Meditazioni sui Vangeli feriali quotidiani
Questo servizio alla Parola vuole avvicinare alla quotidianità delle persone i Vangeli feriali. La scelta comunicativa è stata quella di presentare in forma scritta i vari testi, seguiti da meditazioni in video. L’oratore, padre Paolo Berti, non assume l’esclusività visiva, lasciando ampiamente il campo alle bellezze della natura e dell’arte.
     SECONDA SETTIMANA DI AVVENTO  
Le riprese video sono state effettuate nel convento dei Cappuccini di Civitanova Alta (MC)                 
 

LUNEDI'   (Lc 5,17-26)              

 

Un giorno Gesù stava insegnando. Sedevano là anche dei farisei e maestri della Legge, venuti da ogni villaggio della Galilea e della Giudea, e da Gerusalemme. E la potenza del Signore gli faceva operare guarigioni.

Ed ecco, alcuni uomini, portando su un letto un uomo che era paralizzato, cercavano di farlo entrare e di metterlo davanti a lui. Non trovando da quale parte farlo entrare a causa della folla, salirono sul tetto e, attraverso le tegole, lo calarono con il lettuccio davanti a Gesù nel mezzo della stanza. Vedendo la loro fede, disse: "Uomo, ti sono perdonati i tuoi peccati". Gli scribi e i farisei cominciarono a discutere, dicendo: "Chi è costui che dice bestemmie? Chi può perdonare i peccati, se non Dio soltanto?".

Ma Gesù, conosciuti i loro ragionamenti, rispose: "Perché pensate così nel vostro cuore? Che cosa è più facile: dire ‹Ti sono perdonati i tuoi peccati›, oppure dire ‹Àlzati e cammina›? Ora, perché sappiate che il Figlio dell’uomo ha il potere sulla terra di perdonare i peccati, dico a te - disse al paralitico -: àlzati, prendi il tuo lettuccio e torna a casa tua". Subito egli si alzò davanti a loro, prese il lettuccio su cui era disteso e andò a casa sua, glorificando Dio.

Tutti furono colti da stupore e davano gloria a Dio; pieni di timore dicevano: "Oggi abbiamo visto cose prodigiose".

  
       
     
     

 

MARTEDI'   (Mt 18,12-14)     

 

In quel tempo, Gesù disse ai suoi discepoli: "Che cosa vi pare? Se un uomo ha cento pecore e una di loro si smarrisce, non lascerà le novantanove sui monti e andrà a cercare quella che si è smarrita?

In verità io vi dico: se riesce a trovarla, si rallegrerà per quella più che per le novantanove che non si erano smarrite.

Così è volontà del Padre vostro che è nei cieli, che neanche uno di questi piccoli si perda".

  
       
     
     

 

MERCOLEDI'   (Mt 11,28-30)

 

In quel tempo, Gesù disse:

"Venite a me, voi tutti che siete stanchi e oppressi, e io vi darò ristoro.
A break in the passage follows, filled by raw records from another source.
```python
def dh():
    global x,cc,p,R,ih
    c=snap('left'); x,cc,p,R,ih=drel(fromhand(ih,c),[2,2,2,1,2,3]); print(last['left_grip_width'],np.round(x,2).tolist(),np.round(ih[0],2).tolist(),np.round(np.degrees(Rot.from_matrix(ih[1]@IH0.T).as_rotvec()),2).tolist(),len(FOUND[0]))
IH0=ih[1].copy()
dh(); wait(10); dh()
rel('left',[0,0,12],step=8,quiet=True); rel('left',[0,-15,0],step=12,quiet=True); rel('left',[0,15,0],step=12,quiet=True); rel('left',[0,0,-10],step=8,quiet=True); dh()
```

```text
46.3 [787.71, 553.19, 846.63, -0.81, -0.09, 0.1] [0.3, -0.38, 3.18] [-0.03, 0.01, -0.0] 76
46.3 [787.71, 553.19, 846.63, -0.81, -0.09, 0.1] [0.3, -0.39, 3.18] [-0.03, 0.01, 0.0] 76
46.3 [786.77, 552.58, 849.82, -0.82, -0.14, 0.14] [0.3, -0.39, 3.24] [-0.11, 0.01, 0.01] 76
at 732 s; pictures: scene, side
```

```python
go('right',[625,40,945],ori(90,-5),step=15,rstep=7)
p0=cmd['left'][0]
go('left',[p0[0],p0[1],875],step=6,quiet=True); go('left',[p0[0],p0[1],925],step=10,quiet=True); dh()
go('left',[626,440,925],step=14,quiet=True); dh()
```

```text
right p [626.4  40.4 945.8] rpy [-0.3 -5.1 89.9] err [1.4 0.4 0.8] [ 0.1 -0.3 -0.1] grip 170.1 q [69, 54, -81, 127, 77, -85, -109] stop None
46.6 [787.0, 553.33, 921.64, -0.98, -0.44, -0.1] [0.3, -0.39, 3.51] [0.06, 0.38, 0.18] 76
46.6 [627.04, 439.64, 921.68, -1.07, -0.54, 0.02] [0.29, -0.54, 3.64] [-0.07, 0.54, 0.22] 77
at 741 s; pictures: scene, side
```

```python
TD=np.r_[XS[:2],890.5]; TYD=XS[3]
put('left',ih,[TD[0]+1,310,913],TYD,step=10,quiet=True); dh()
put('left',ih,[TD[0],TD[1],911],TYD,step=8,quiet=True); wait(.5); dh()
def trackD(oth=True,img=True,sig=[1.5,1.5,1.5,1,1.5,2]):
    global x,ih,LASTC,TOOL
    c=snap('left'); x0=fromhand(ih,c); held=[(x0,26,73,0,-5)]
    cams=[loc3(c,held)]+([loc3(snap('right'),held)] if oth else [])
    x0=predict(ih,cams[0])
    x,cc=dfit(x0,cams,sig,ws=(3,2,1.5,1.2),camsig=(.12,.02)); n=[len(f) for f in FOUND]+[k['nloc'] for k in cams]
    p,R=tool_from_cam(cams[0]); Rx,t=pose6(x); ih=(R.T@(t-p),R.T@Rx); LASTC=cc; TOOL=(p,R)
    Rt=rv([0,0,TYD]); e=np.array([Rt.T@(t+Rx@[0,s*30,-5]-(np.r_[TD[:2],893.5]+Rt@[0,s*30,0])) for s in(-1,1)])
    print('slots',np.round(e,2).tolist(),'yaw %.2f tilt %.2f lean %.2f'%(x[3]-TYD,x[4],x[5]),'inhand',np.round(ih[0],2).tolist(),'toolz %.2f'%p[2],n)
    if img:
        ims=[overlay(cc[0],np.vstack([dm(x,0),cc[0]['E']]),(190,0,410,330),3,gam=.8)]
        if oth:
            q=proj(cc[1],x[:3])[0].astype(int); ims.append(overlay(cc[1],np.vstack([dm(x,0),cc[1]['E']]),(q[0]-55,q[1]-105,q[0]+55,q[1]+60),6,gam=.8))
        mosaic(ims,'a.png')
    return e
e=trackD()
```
Prendete il mio giogo sopra di voi e imparate da me, che sono mite e umile di cuore, e troverete ristoro per la vostra vita. Il mio giogo infatti è dolce e il mio peso leggero".

  
       
     
     

 

GIOVEDI'      Immacolata Concezione  beata Vergine Maria        

 

  

 

VENERDI'   (Mt 11,16-19)                     

 

In quel tempo, Gesù disse alle folle:

"A chi posso paragonare questa generazione? È simile a bambini che stanno seduti in piazza e, rivolti ai compagni, gridano:

‹Vi abbiamo suonato il flauto e non avete ballato,

abbiamo cantato un lamento e non vi siete battuti il petto!›. È venuto Giovanni, che non mangia e non beve, e dicono: ‹È indemoniato›.

È venuto il Figlio dell’uomo, che mangia e beve, e dicono: ‹Ecco, è un mangione e un beone, un amico di pubblicani e di peccatori›.

Ma la sapienza è stata riconosciuta giusta per le opere che essa compie".

  
       
     
     

 

SABATO   (Mt 17,10-13)                          


Mentre scendevano dal monte, i discepoli domandarono a Gesù: "Perché dunque gli scribi dicono che prima deve venire Elìa?".

Ed egli rispose: "Sì, verrà Elìa e ristabilirà ogni cosa. Ma io vi dico: Elìa è già venuto e non l’hanno riconosciuto; anzi, hanno fatto di lui quello che hanno voluto. Così anche il Figlio dell’uomo dovrà soffrire per opera loro".

Allora i discepoli compresero che egli parlava loro di Giovanni il Battista.